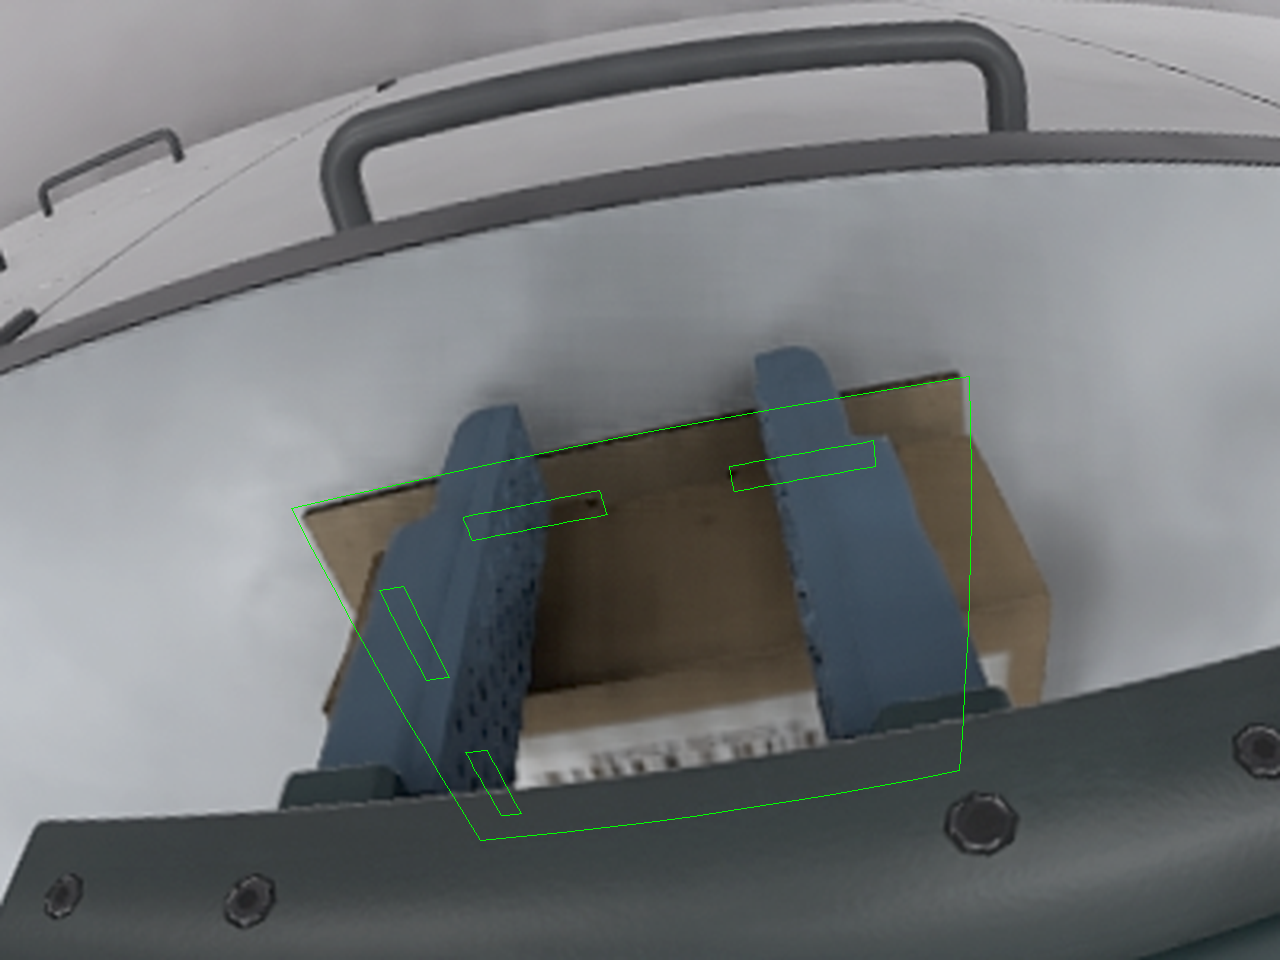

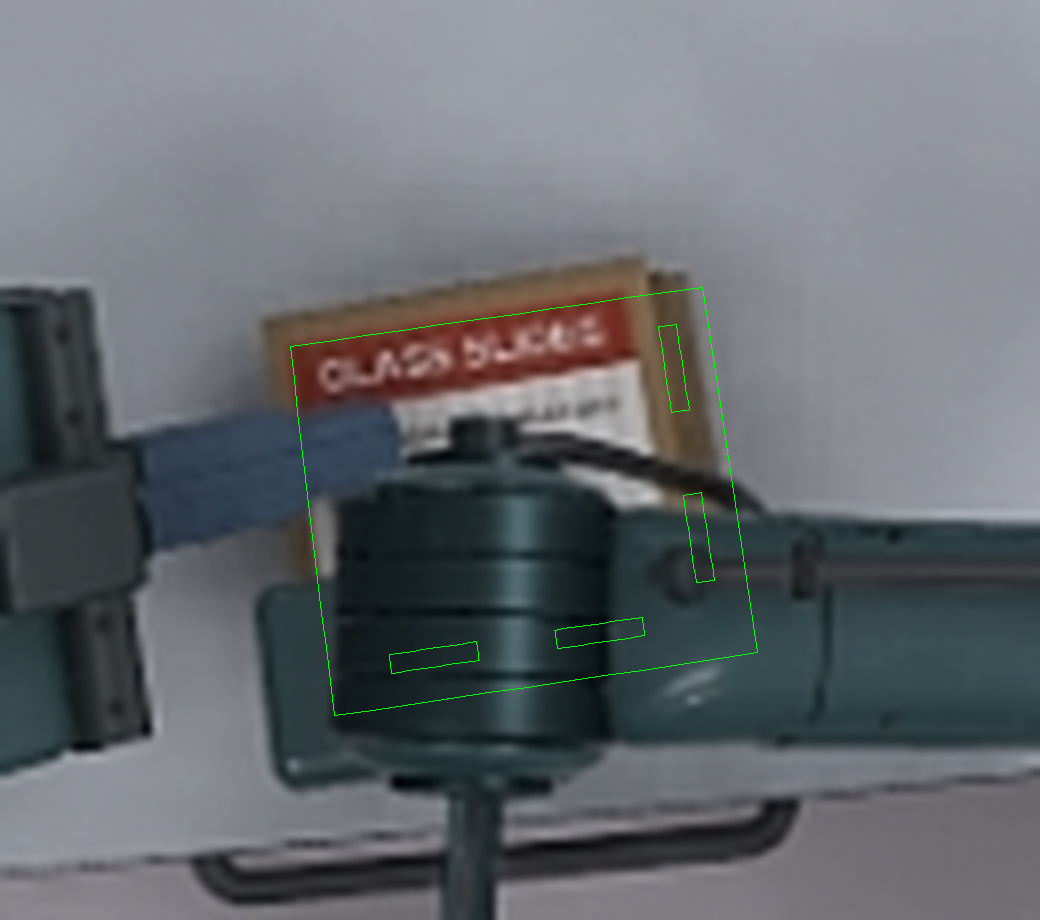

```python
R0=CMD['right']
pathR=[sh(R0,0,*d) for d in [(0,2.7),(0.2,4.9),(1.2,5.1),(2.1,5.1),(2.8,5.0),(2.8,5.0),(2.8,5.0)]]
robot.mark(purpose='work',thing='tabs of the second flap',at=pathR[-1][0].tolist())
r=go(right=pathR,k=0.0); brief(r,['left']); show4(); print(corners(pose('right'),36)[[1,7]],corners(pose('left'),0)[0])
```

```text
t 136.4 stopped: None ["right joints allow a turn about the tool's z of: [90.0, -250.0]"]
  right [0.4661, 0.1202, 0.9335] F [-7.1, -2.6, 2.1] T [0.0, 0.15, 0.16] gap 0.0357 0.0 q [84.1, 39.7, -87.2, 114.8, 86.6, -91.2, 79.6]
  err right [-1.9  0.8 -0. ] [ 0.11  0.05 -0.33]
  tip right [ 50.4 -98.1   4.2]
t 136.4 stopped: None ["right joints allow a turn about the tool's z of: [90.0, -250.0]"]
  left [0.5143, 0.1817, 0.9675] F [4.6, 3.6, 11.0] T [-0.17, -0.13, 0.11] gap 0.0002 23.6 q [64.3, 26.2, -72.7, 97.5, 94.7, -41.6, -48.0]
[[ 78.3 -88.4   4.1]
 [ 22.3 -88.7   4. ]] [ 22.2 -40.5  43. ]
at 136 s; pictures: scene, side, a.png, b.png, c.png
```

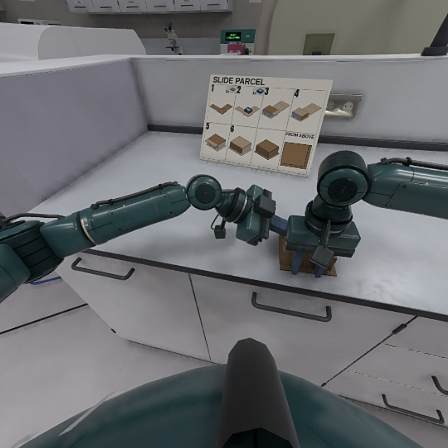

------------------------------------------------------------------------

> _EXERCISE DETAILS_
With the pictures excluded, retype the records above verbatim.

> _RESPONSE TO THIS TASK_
```python
R0=CMD['right']
pathR=[sh(R0,0,*d) for d in [(0,2.7),(0.2,4.9),(1.2,5.1),(2.1,5.1),(2.8,5.0),(2.8,5.0),(2.8,5.0)]]
robot.mark(purpose='work',thing='tabs of the second flap',at=pathR[-1][0].tolist())
r=go(right=pathR,k=0.0); brief(r,['left']); show4(); print(corners(pose('right'),36)[[1,7]],corners(pose('left'),0)[0])
```

```text
t 136.4 stopped: None ["right joints allow a turn about the tool's z of: [90.0, -250.0]"]
  right [0.4661, 0.1202, 0.9335] F [-7.1, -2.6, 2.1] T [0.0, 0.15, 0.16] gap 0.0357 0.0 q [84.1, 39.7, -87.2, 114.8, 86.6, -91.2, 79.6]
  err right [-1.9  0.8 -0. ] [ 0.11  0.05 -0.33]
  tip right [ 50.4 -98.1   4.2]
t 136.4 stopped: None ["right joints allow a turn about the tool's z of: [90.0, -250.0]"]
  left [0.5143, 0.1817, 0.9675] F [4.6, 3.6, 11.0] T [-0.17, -0.13, 0.11] gap 0.0002 23.6 q [64.3, 26.2, -72.7, 97.5, 94.7, -41.6, -48.0]
[[ 78.3 -88.4   4.1]
 [ 22.3 -88.7   4. ]] [ 22.2 -40.5  43. ]
at 136 s; pictures: scene, side, a.png, b.png, c.png
```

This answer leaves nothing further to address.